Dorf-Tratsch

Anstoß: Gipfeltreffen
Fahrtenbuch: 25.000 Deutsche kamen nach Warschau. Trinkfreudig zwar, aber gar nicht klischeegetreu.
Bernhard Hanisch

Bernhard Hanisch

Uwe, mach’ mal ’n Foto von." Von wem, oder von was eigentlich? Uwe steht auf dem Zamkowy Platz in der Warschauer Altstadt und schaut unschlüssig aus seiner schwarz-rot-gelben Wäsche. Kaum zu übersehen und zu überhören – die Deutschen sind da.

25.000 an der Zahl, gefahren oder geflogen in 27 Charterfliegern. Uwe und Konsorten sind mit dem Zug aus Berlin gekommen. Fünfeinhalb Stunden für 29 Euro. Und so versammeln sie sich in der polnischen Hauptstadt, verbrüdern sich mit freundlichen Gastgebern und mit italienischen Minderheiten, schreien wohltuend selten " Deutschland, Deutschland" und befeuchten die anscheinend zu trockenen Kehlen in Lokalen, von denen sich eines gar "Bierhalle" nennt. Die Altstadt präsentiert sich als großes Dorf. Feststimmung, keine Aggression, das deutsch-polnische Verhältnis offenbart sich so, als wäre es schon immer ein ungetrübtes gewesen.

Auf einem kleinen Marktplatz hat sich ein alter Mann auf den Verkauf von Pelzmützen spezialisiert. Bei 25 Grad nicht unbedingt ein Renner im reichhaltigen Angebot der Souvenirs. "Das macht nichts, der nächste Winter kommt bestimmt", grinst der Alte. Die EM lasse ihn ohnehin relativ kalt.

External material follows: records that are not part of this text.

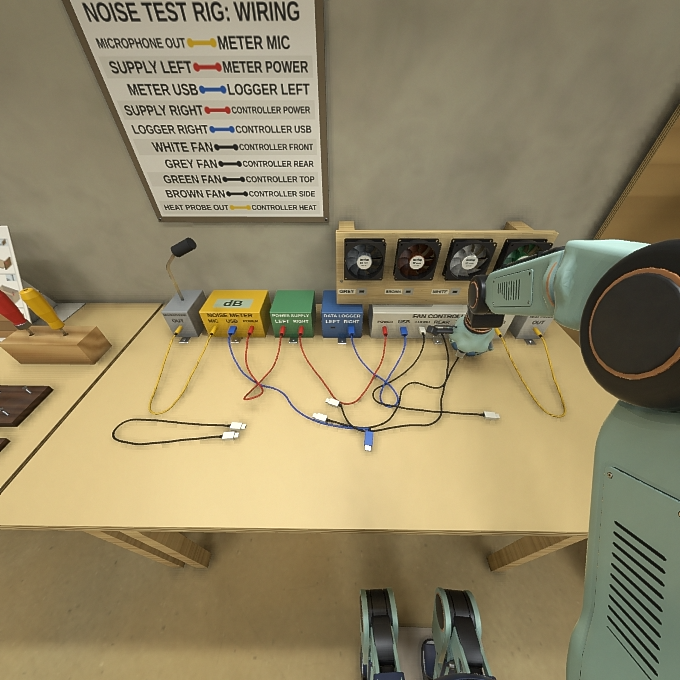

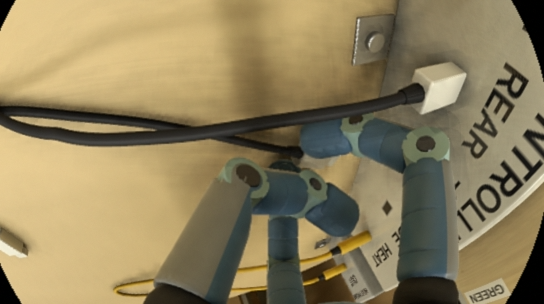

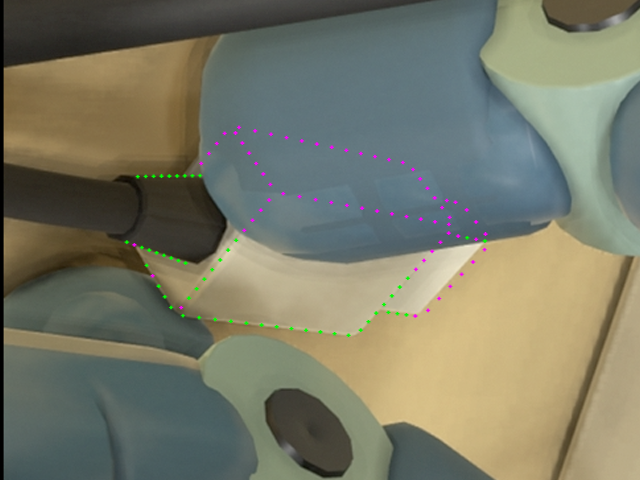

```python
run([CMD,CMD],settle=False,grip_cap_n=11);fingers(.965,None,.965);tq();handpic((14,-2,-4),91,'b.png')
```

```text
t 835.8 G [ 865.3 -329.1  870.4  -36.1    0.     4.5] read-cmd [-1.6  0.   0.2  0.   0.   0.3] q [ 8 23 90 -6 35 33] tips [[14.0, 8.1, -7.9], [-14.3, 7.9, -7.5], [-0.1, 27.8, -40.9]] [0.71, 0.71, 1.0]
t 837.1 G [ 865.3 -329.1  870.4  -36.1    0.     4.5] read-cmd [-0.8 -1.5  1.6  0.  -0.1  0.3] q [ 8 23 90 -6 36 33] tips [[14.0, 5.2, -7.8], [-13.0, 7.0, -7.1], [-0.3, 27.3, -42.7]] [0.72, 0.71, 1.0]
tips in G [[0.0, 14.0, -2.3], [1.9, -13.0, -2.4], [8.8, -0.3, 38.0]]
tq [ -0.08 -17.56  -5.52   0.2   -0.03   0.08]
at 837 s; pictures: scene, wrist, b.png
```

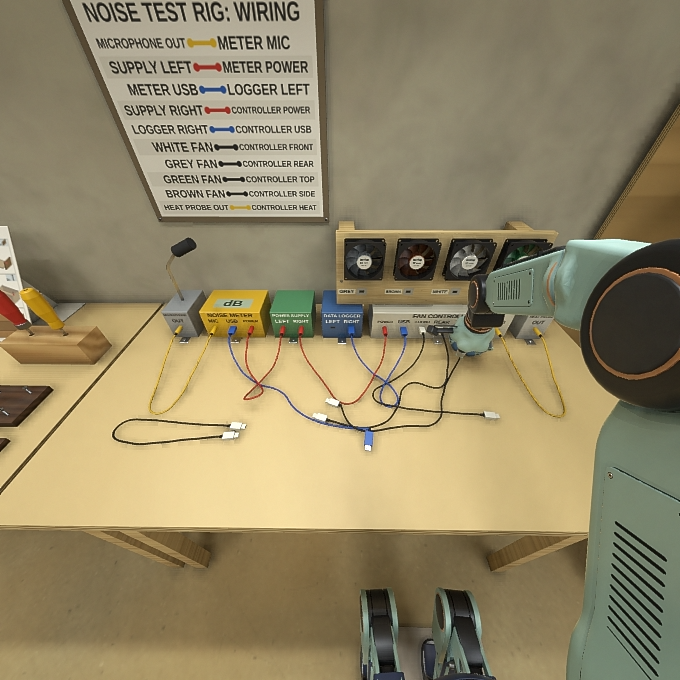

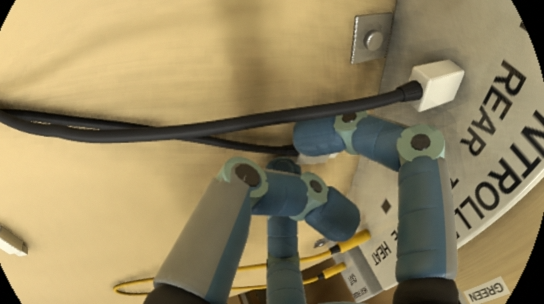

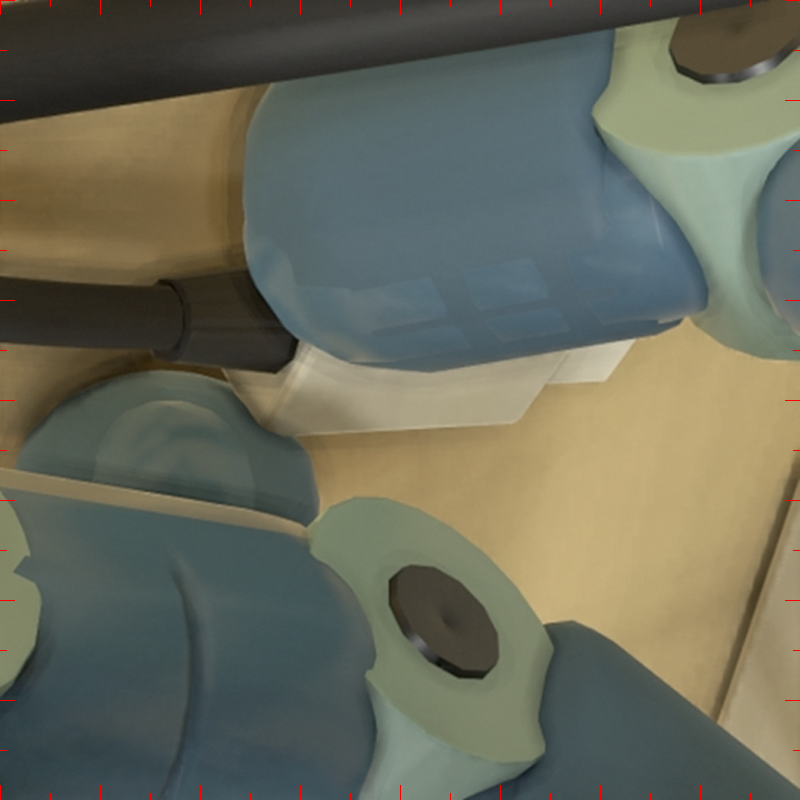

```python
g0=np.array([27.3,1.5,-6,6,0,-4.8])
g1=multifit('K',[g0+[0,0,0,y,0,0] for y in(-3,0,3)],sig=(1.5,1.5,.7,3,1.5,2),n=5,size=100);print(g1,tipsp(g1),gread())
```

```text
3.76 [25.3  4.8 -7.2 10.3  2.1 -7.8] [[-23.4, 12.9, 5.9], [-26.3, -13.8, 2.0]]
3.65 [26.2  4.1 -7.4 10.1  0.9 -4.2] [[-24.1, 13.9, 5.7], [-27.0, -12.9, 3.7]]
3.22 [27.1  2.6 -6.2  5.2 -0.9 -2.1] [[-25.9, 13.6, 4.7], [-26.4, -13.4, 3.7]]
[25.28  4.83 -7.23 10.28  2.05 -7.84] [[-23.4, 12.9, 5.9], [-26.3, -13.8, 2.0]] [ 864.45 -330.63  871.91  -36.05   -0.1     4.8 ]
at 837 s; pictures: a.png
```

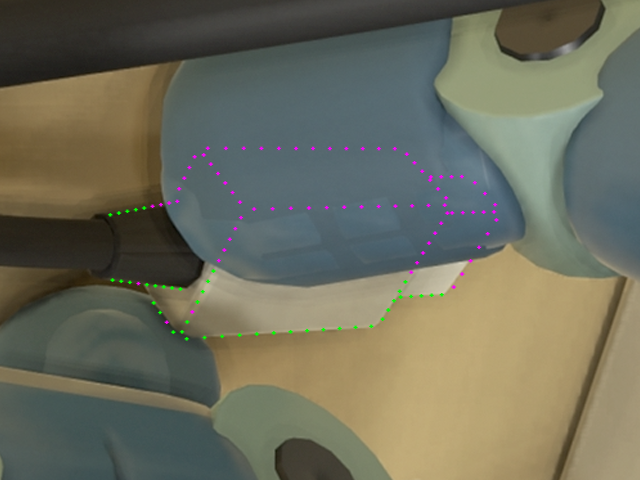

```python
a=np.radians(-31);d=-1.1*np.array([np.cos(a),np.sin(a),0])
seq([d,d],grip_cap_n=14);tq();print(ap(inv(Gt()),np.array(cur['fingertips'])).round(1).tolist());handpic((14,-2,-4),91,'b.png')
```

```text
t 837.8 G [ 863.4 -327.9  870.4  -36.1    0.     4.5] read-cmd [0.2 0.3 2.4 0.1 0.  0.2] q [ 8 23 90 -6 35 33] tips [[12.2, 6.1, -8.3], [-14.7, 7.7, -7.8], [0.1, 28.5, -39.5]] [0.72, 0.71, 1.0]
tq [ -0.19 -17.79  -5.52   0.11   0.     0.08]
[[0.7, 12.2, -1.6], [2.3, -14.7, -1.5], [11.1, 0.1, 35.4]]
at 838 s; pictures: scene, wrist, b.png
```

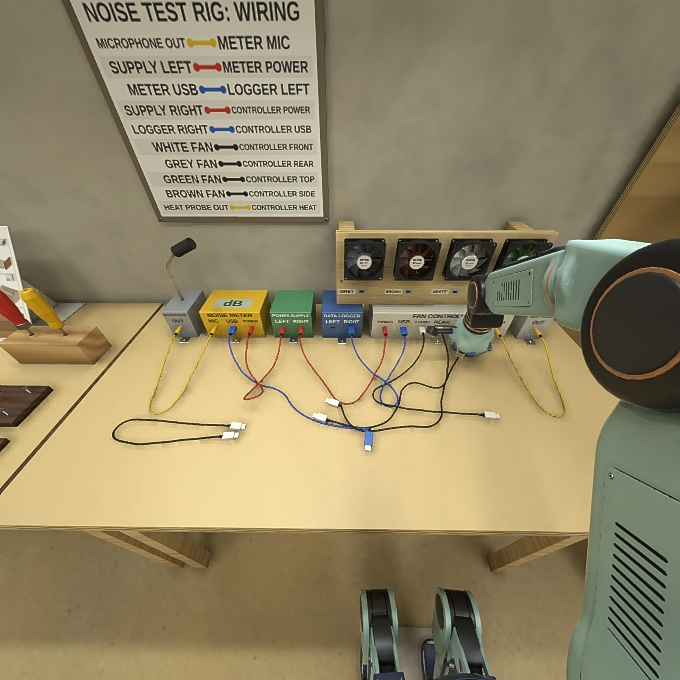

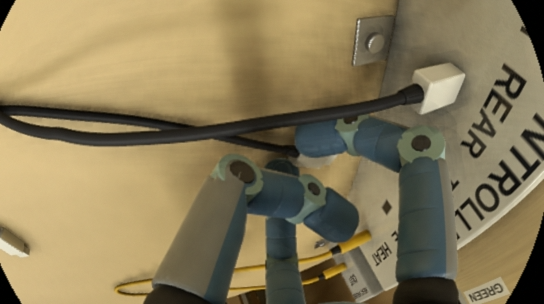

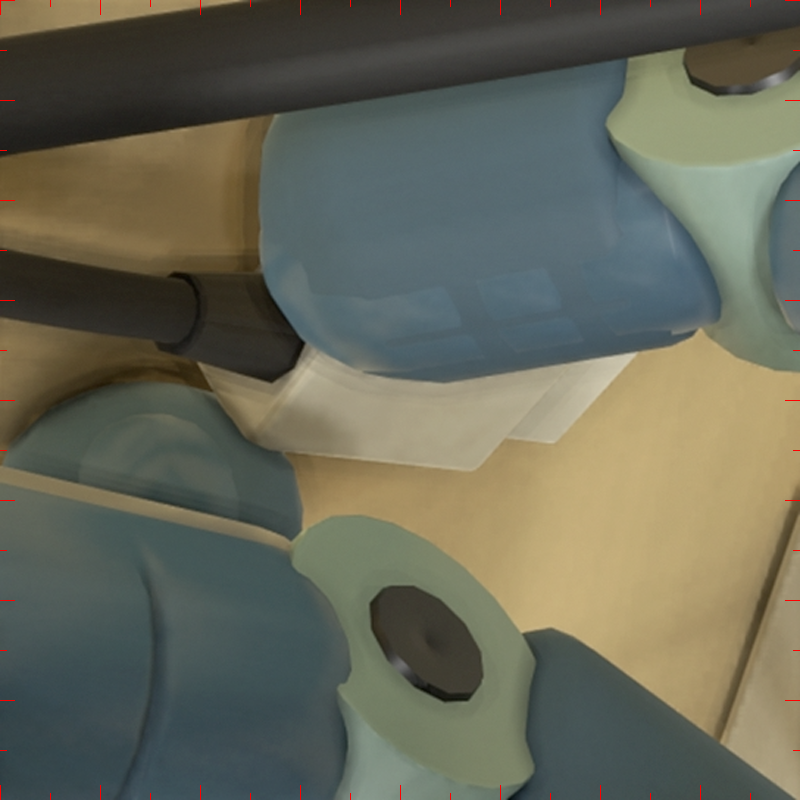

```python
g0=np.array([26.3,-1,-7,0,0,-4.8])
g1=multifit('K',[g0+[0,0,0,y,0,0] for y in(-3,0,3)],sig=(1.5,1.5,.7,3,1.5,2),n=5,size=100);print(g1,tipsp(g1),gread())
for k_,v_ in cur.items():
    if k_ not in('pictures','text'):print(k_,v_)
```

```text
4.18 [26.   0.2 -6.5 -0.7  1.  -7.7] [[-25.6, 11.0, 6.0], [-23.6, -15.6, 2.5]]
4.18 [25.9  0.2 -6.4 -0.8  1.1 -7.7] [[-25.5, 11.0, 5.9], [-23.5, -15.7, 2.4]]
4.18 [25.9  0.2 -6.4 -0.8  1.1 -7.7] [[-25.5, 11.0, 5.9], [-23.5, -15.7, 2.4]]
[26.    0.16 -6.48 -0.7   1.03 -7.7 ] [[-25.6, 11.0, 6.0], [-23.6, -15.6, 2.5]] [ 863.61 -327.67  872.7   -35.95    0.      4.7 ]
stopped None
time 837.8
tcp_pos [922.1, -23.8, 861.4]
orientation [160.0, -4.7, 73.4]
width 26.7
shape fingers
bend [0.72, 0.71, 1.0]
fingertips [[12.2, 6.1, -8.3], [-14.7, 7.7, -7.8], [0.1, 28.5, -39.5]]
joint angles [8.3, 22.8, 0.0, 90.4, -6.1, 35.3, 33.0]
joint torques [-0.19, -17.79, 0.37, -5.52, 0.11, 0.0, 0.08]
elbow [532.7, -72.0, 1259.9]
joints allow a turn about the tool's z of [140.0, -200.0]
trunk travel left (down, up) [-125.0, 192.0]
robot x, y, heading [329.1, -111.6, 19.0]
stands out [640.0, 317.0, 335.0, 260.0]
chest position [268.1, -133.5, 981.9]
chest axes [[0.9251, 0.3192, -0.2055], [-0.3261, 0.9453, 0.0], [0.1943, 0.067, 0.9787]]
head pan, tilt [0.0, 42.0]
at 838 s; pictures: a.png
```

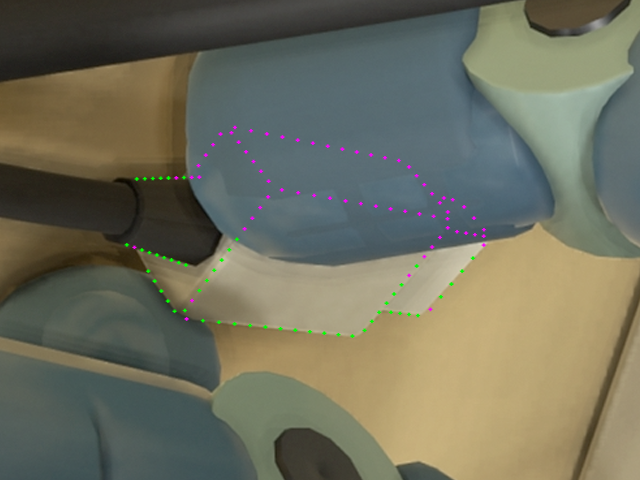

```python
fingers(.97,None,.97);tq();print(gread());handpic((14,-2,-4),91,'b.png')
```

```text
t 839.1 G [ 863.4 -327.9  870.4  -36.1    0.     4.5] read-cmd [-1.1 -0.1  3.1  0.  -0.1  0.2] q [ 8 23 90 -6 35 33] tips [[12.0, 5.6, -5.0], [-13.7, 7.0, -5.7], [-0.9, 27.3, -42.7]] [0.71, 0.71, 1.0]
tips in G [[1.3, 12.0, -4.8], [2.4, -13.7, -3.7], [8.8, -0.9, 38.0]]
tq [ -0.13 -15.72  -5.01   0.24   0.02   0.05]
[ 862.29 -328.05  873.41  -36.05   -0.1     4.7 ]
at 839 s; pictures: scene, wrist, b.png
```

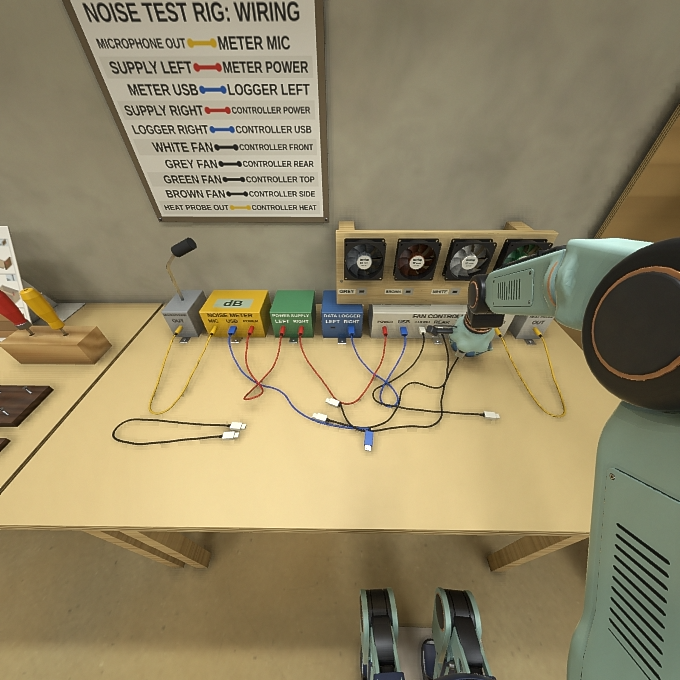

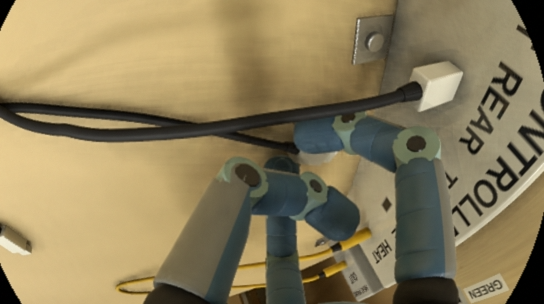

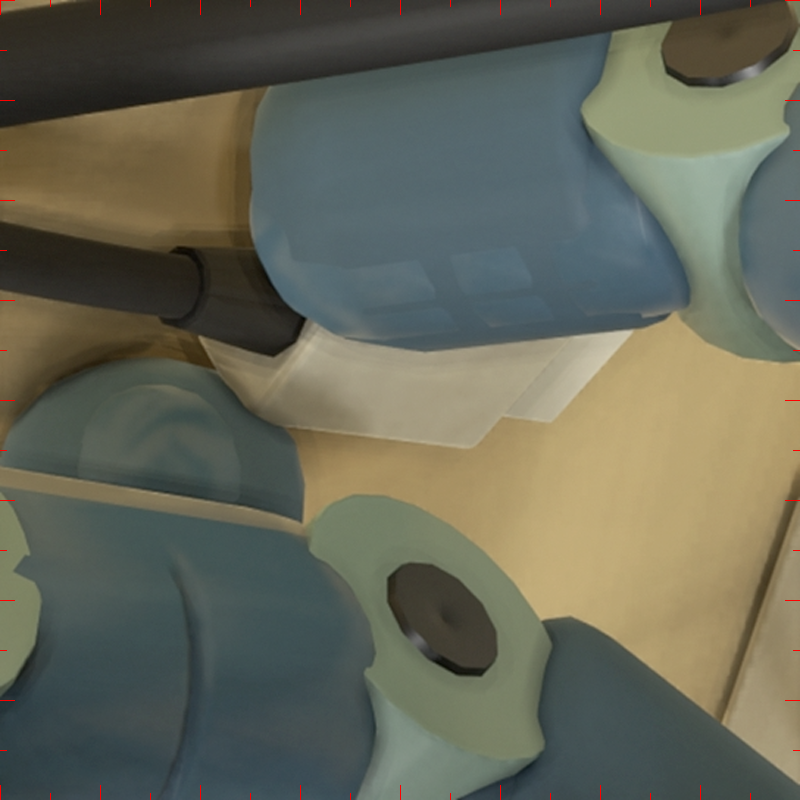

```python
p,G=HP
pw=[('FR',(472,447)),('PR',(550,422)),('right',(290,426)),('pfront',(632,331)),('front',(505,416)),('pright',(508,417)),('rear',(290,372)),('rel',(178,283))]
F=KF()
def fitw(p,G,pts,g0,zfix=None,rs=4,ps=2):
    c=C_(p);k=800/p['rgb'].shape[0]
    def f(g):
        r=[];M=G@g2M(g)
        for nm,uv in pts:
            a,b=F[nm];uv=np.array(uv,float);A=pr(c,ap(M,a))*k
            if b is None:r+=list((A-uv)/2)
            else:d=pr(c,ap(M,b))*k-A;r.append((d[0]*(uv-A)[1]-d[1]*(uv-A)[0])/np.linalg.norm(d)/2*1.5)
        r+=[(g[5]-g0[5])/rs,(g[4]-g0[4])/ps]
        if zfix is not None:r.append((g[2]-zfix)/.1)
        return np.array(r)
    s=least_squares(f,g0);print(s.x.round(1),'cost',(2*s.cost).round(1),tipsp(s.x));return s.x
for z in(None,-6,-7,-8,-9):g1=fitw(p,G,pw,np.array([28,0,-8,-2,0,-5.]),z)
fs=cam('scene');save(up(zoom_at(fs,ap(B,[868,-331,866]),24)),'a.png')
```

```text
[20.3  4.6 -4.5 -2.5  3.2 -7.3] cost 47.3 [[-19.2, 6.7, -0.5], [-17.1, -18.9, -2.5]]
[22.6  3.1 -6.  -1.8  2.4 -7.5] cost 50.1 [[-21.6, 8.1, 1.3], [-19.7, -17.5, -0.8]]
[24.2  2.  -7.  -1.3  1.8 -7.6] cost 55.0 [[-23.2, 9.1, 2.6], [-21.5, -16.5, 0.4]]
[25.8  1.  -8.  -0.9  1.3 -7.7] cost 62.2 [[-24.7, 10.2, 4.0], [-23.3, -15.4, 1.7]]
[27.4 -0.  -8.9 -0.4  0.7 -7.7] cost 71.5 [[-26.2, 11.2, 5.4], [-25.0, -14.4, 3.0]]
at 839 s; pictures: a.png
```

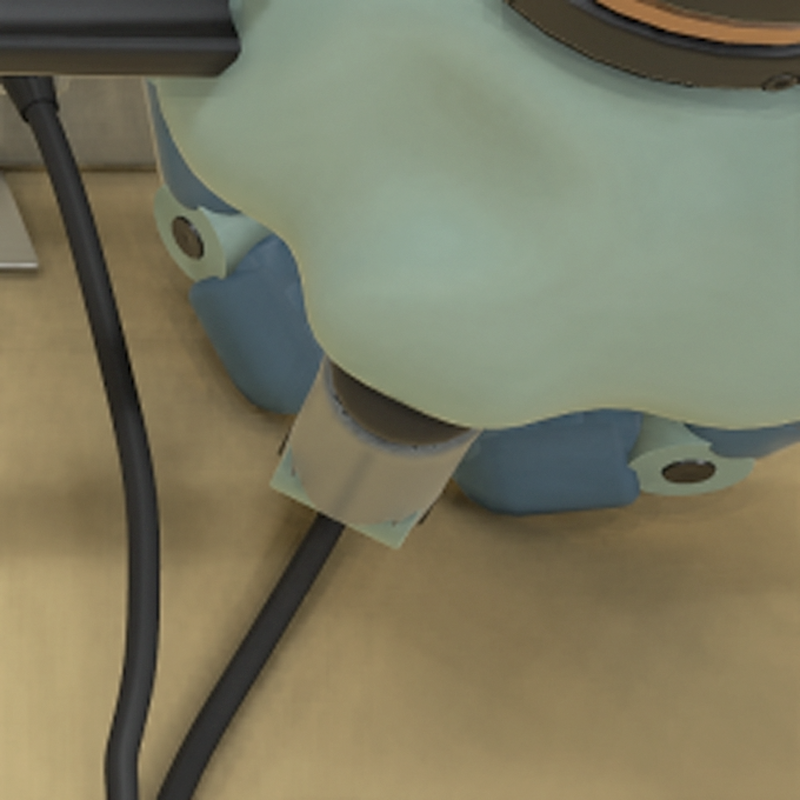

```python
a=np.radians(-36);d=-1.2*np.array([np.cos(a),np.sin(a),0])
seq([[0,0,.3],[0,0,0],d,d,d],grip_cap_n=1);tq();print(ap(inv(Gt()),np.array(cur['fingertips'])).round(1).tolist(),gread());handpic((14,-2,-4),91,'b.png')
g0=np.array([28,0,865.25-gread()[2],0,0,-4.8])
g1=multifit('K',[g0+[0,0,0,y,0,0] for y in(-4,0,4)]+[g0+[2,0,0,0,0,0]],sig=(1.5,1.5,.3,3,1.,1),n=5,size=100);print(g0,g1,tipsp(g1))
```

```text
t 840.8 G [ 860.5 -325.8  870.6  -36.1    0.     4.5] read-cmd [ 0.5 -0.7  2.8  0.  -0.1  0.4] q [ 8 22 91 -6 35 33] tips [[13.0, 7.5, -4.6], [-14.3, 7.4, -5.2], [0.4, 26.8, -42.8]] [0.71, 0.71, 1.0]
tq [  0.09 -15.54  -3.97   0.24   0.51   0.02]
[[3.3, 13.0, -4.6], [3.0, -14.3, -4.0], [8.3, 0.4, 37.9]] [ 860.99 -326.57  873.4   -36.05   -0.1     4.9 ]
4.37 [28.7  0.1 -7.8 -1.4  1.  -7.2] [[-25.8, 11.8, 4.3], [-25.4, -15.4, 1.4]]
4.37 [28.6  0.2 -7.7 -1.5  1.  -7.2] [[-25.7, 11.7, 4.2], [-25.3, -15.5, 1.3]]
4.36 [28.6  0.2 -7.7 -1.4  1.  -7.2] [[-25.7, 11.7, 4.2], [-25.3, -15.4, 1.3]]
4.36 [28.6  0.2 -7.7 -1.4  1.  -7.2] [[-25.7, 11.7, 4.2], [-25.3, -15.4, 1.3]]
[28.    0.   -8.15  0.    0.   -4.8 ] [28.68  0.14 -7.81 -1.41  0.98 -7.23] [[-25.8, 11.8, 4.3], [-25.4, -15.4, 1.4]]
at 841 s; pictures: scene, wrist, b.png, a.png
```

Keine Schnäppchen zum EURO-Schlussverkauf

Dorf-Tratsch

Ja, die Deutschen sind da. Nicht alle allerdings mit dem Ticket ins Glück in ihrer Tasche. Auf dem vor dem Nationalstadion errichteten Schwarzmarkt wird die Hoffnung auf die letzten Karten für das Halbfinale gegen Italien erhellt. Die Anbieter haben sich gleichmäßig vor den Eingängen verteilt. "Tickets for Sale", steht auf den Kartons.

Klingt verlockend nach Schnäppchen zum EURO-Schlussverkauf. Zahlenspiele vor dem Anpfiff: 250 Euro für einen Platz in der vierten Reihe. 600 Euro muss bezahlen, wer Stadionbesucher der ersten Kategorie werden will.

Nichts deutete sonst darauf hin, dass in ein paar Stunden die Hölle los sein wird. Ruhig plätschert die Weichsel, die hier Wisla heißt, vor sich hin. Das Stadion ragt wie eine riesige Krone aus der Flusslandschaft. Gleich gegenüber, erreichbar in einem nur zehnminütigen Spaziergang, hat sich in das üppige Grün des Dedek-Parks ein kleines Hotel im Stile eines alten polnischen Herrenhauses gekuschelt. Sympathisch heruntergekommen, gar nicht teuer, familiär geführt. Und keine Deutschen?

Mutter kümmert sich liebevoll um die Gäste, streut beim Frühstück Schnittlauch über die Eierspeis, wischt verschütteten Kaffee vom Hemdsärmel. "Mensch, lass uns mal ’n Bier trinken gehen", sagt der Tischnachbar. Na gut, wär ja auch ein Wunder gewesen.